Set in Manchester, the novel follows best friends Laura and Tyler, codependent alcoholics whose lifestyle comes under scrutiny after Laura becomes engaged to Jim, a pianist and a teetotaler.

==Plot==
Laura is a 32-year-old woman working at a call centre in Manchester who is struggling as a writer. She lives with her best friend, Tyler, an American with plenty of money who bankrolls their hard drinking lifestyle.

A year earlier Laura met Jim, a pianist, at a bar. The two quickly fell in love and were engaged, though shortly afterwards Jim decides to stop drinking, a decision Laura pretends to approve of. As their wedding draws closer Tyler begins to grow increasingly upset by Laura's marriage and Laura begins to feel torn between the two. Though she is ambivalent about having children, Jim persuades Laura to stop using contraception. Jim also begins to pressure Laura to stop drinking.

On a night out Tyler passes Laura some drugs wrapped in a flyer for a library lecture on W. B. Yeats. Laura goes to the lecture and afterwards talks and flirts with the lecturer, professor Marty Grane.

Later, on a trip to London for Tyler's nephew's christening, the two run into Marty, who went to school with Tyler. Claiming her phone is dead, Tyler has Laura exchange numbers with Marty, who later sends her a picture of his erect penis.
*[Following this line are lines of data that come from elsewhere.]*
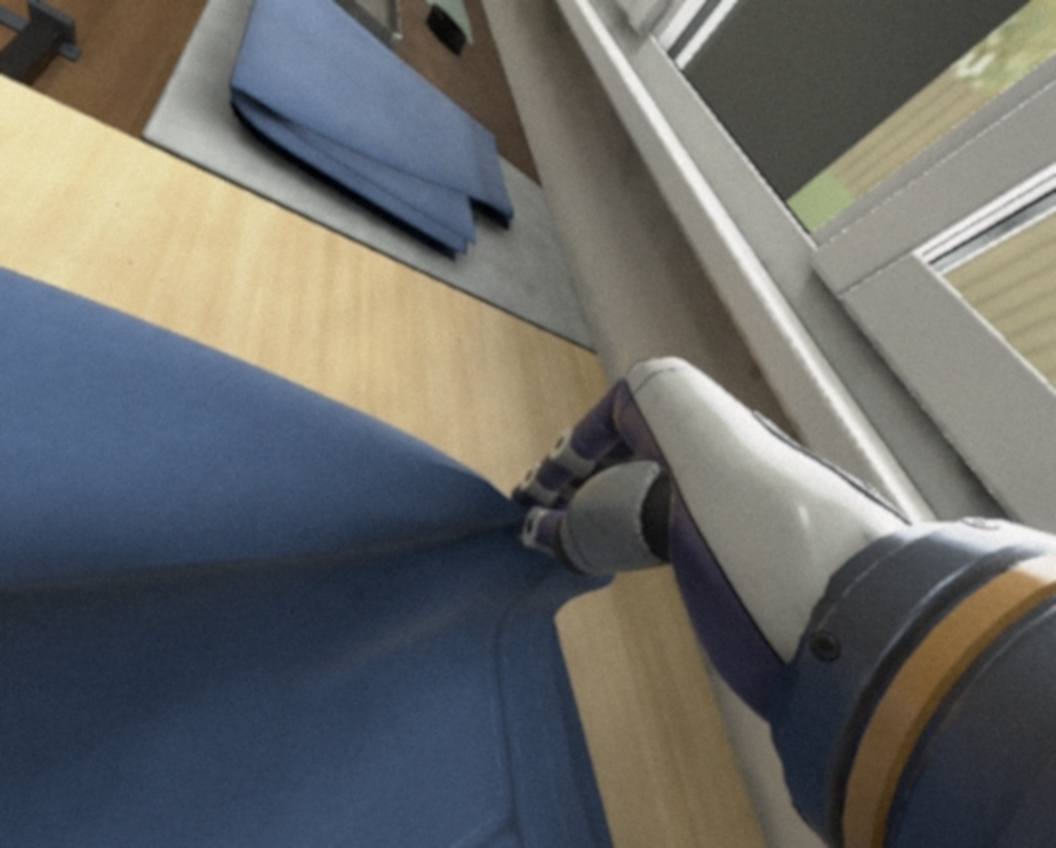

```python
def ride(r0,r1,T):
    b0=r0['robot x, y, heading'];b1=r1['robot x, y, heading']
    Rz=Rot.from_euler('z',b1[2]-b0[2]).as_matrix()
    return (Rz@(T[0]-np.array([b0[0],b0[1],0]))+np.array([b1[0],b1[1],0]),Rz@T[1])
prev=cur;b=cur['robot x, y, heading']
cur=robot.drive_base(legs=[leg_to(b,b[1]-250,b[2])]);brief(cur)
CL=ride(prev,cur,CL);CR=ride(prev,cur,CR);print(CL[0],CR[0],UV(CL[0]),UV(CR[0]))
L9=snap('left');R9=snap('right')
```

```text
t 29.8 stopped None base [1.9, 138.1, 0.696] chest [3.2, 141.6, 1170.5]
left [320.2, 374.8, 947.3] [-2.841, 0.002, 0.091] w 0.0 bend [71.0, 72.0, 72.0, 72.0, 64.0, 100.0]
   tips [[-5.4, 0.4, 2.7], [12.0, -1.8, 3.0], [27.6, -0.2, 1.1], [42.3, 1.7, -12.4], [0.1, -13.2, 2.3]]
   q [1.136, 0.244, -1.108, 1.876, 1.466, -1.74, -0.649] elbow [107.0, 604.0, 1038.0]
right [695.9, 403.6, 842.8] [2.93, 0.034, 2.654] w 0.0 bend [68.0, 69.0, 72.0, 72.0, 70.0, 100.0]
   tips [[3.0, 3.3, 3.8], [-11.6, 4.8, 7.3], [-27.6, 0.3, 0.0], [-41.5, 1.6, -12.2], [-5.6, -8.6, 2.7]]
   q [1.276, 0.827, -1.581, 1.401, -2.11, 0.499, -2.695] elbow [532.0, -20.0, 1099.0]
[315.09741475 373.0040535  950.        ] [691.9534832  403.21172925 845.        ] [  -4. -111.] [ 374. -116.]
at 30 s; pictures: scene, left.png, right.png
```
Trying to compromise between Tyler and Jim, Laura goes out for a night of drinking with Tyler for her 30th birthday and then the next day flies to Stockholm to visit Jim where he is touring. On her night out with Tyler, Laura and Tyler spot Marie, a drug dealer that Tyler once stole from. Though they think they have escaped detection, Laura returns from Stockholm to find that Tyler has been badly beaten as Marie followed her home and robbed her once Laura had left. The two flee for Edinburgh where they meet up with Marty. Laura takes drugs and drinks heavily, and finds herself fighting a strong attraction to Marty. When he corners her in the bathroom she realizes that Tyler has been encouraging Marty to help her cheat by revealing a specific sexual fetish of hers. Enraged she leaves for home.
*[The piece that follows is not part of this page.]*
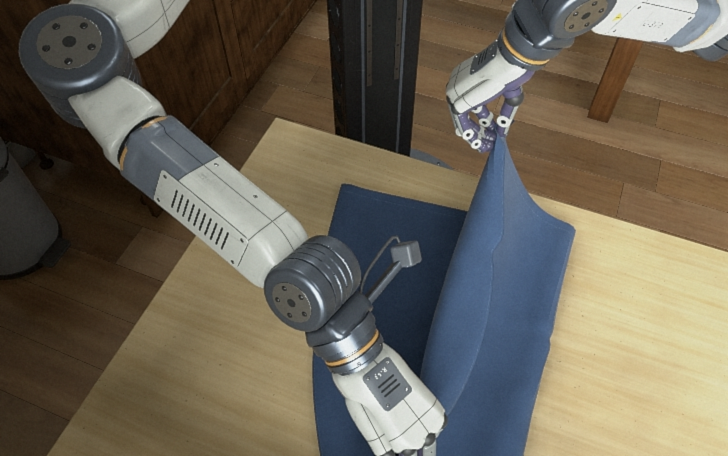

Laura stays at Jim's but at one of his work events she eventually realizes that he stopped drinking because he cheated on her with Kirsten, a woman in the orchestra. Upset she flees back to Tyler's place where she finds her overdosed on drugs and alcohol. Laura nurses Tyler back to health, but when Tyler is healed she resumes her drinking, eventually confessing to Laura that she did intentionally give her the flyer so that she would end up with Marty.
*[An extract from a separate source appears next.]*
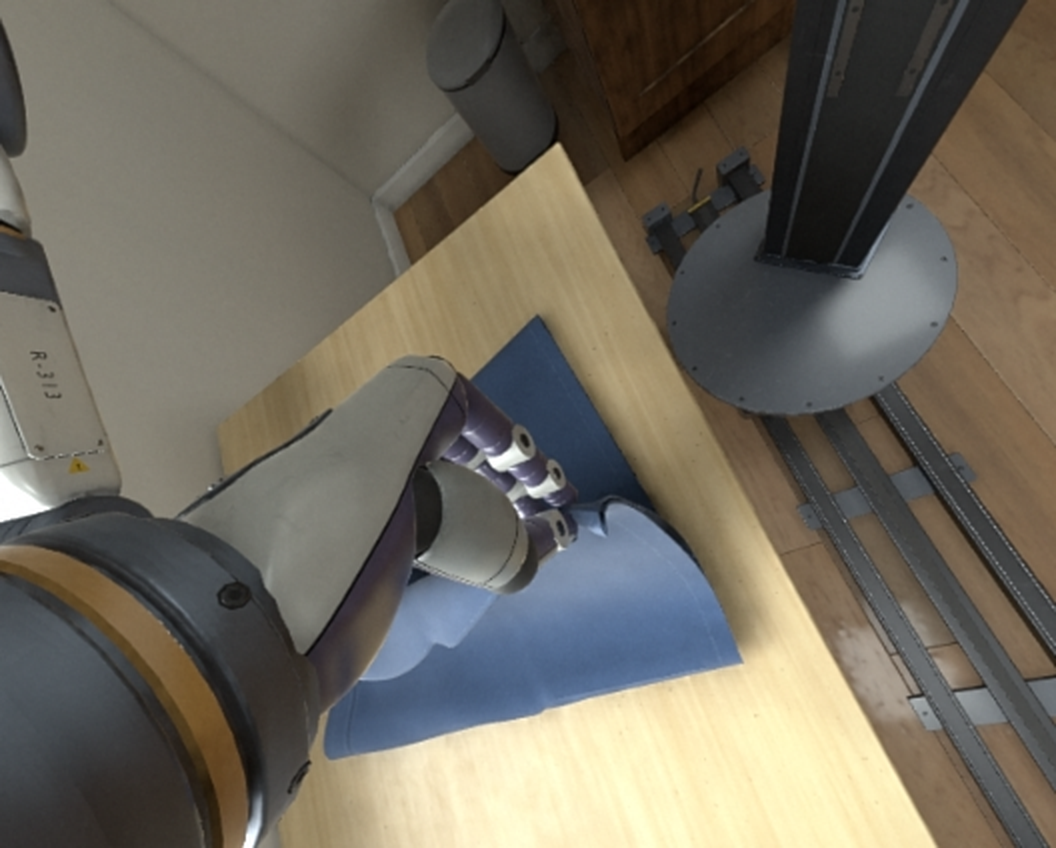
Six months later Laura still drinks, though not to excess, and has finally moved out on her own. She no longer associates with Jim or Tyler.

==Reception==
The novel received positive reviews on publication, with writer Caitlin Moran describing it as "Withnail for Girls" and declaring that she wished she had written it. The Guardian praised Unsworth as "a tremendous talent". The New York Times praised the novel as "an emotionally complex and often go-for-broke-witty book".

Animals won the 2015 Jerwood Fiction Uncovered Prize.

==Adaptation==
The novel was adapted into a film of the same name (relocated to Dublin) in 2019, directed by Sophie Hyde and starring Holliday Grainger and Alia Shawkat as Laura and Tyler.